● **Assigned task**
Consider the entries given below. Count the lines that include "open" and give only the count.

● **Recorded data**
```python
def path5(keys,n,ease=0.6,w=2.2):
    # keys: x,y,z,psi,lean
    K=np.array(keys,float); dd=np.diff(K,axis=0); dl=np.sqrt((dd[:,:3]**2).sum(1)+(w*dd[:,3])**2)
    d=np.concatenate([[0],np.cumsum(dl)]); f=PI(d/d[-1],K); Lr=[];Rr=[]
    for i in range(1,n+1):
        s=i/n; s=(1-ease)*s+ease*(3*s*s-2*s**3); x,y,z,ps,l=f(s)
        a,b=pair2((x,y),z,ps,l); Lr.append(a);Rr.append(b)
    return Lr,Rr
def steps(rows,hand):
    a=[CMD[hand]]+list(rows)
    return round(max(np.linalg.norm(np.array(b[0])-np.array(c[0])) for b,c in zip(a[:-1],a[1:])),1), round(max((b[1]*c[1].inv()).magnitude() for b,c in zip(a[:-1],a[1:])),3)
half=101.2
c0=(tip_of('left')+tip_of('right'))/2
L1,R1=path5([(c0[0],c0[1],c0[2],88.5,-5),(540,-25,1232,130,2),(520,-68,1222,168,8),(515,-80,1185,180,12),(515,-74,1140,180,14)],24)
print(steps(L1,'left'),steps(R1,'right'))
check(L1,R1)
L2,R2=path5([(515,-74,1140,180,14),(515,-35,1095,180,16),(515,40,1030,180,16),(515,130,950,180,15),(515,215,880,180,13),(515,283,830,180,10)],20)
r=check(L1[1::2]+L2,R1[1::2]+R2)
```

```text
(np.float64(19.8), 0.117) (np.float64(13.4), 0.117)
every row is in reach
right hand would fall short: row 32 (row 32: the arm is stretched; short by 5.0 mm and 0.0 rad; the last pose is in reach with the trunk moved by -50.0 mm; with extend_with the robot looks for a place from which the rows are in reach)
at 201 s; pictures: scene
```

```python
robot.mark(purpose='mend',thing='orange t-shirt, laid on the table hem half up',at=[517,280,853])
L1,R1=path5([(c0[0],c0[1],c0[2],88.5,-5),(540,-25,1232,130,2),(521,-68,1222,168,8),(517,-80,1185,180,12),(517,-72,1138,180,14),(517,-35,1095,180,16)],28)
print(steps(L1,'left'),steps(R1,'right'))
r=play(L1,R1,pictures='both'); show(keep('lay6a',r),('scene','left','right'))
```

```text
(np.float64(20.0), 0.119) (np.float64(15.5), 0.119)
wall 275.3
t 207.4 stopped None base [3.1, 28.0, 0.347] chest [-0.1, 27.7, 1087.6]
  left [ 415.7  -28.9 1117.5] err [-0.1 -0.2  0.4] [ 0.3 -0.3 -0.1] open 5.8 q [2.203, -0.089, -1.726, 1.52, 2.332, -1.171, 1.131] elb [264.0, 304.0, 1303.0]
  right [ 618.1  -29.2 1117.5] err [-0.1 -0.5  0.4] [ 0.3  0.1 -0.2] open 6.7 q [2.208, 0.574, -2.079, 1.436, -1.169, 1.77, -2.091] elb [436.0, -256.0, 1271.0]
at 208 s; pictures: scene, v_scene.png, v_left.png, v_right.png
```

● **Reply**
2